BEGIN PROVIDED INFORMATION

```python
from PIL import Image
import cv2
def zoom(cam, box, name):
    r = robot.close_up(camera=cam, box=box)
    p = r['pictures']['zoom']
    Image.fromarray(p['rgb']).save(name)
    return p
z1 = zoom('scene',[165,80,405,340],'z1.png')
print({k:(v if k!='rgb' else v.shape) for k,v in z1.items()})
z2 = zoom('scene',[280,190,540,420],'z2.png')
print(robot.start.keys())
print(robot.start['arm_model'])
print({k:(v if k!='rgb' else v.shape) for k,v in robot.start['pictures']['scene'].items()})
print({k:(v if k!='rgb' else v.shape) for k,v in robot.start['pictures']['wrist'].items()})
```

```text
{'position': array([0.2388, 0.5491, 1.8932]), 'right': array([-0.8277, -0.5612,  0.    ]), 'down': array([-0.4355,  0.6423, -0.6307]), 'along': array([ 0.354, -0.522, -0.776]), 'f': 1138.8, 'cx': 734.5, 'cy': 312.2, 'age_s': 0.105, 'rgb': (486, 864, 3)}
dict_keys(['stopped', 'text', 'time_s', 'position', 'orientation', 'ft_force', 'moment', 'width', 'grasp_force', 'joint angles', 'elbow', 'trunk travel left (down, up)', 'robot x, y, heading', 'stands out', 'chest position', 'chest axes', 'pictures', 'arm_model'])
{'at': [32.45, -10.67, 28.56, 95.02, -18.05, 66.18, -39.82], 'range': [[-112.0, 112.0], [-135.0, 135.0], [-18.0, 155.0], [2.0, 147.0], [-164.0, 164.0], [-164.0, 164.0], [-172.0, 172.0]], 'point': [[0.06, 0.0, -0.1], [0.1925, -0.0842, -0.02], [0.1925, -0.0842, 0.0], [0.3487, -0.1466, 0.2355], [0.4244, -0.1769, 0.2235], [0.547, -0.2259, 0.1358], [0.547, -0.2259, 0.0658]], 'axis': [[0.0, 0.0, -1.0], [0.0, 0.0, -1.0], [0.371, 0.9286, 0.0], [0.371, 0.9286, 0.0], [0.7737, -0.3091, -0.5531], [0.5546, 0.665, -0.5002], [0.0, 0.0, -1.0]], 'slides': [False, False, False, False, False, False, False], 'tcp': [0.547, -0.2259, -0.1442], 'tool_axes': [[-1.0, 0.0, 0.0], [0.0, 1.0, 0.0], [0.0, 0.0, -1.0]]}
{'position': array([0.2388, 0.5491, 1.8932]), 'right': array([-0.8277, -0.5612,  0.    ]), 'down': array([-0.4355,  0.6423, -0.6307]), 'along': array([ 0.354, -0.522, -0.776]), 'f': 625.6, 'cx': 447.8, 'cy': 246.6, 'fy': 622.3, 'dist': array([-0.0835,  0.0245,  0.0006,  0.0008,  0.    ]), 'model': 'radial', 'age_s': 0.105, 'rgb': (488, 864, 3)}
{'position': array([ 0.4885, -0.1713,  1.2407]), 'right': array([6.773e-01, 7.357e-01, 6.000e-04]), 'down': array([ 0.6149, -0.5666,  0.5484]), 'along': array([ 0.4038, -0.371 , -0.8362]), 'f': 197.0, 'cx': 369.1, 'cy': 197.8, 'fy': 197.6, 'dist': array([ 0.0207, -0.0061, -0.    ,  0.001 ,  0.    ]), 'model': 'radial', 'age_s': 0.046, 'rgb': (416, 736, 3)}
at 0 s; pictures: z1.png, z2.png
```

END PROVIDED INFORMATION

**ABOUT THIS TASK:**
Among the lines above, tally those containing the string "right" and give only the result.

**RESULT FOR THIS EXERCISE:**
3